If None the original input dims will be preserved [Default: None].
output_dims (None or tuple): new subsystem output dimensions.
If None the original output dims will be preserved [Default: None].
Returns
returns self with reshaped input and output dimensions.
Return type
BaseOperator
Raises
QiskitError – if combined size of all subsystem input dimension or subsystem output dimensions is not constant.
set_atol
classmethod Clifford.set_atol(value)
Set the class default absolute tolerance parameter for float comparisons.
set_rtol
classmethod Clifford.set_rtol(value)
Set the class default relative tolerance parameter for float comparisons.
subtract
Clifford.subtract(other)
Return the linear operator self - other.
DEPRECATED: use operator - other instead.
Parameters
other (BaseOperator) – an operator object.
Returns
the operator self - other.
Return type
BaseOperator
tensor
Clifford.tensor(other)
Return the tensor product operator self ⊗ other.
Parameters
other (Clifford) – a operator subclass object.
Returns
the tensor product operator self ⊗ other.
Return type
to_circuit
Clifford.to_circuit()
Return a QuantumCircuit implementing the Clifford.
For N <= 3 qubits this is based on optimal CX cost decomposition from reference [1]. For N > 3 qubits this is done using the general non-optimal compilation routine from reference [2].
Returns
a circuit implementation of the Clifford.
Return type
References
- S. Bravyi, D. Maslov, Hadamard-free circuits expose the structure of the Clifford group, arXiv:2003.09412 [quant-ph]
- S. Aaronson, D. Gottesman, Improved Simulation of Stabilizer Circuits, Phys.
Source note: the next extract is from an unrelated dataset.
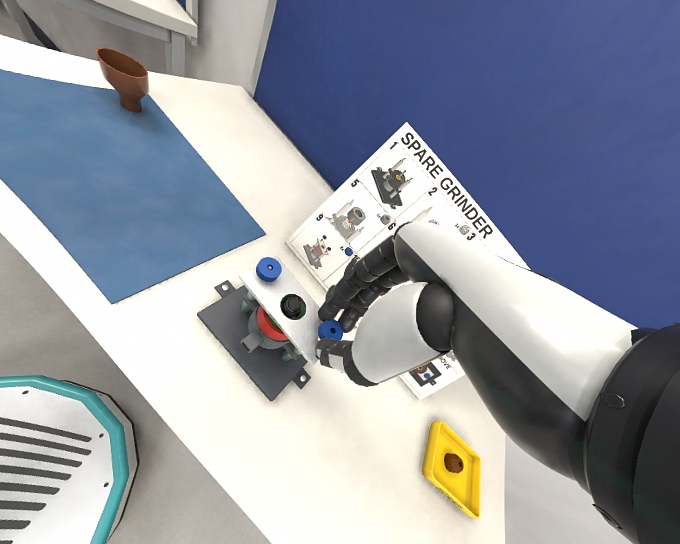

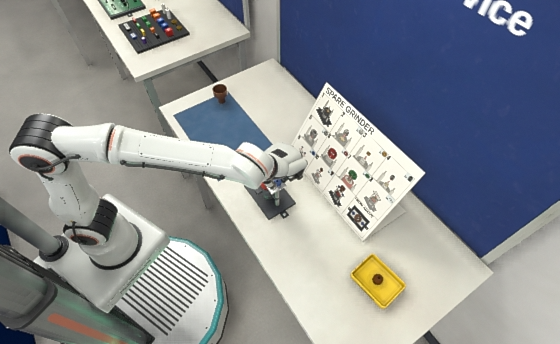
Rev. A 70, 052328 (2004). arXiv:quant-ph/0406196
to_dict
Clifford.to_dict()
Return dictionary represenation of Clifford object.
to_instruction
Clifford.to_instruction()
Return a Gate instruction implementing the Clifford.
to_matrix
Clifford.to_matrix()
Convert operator to Numpy matrix.
to_operator
Clifford.to_operator()
Convert to an Operator object.
transpose
Clifford.transpose()
Return the transpose of the Clifford.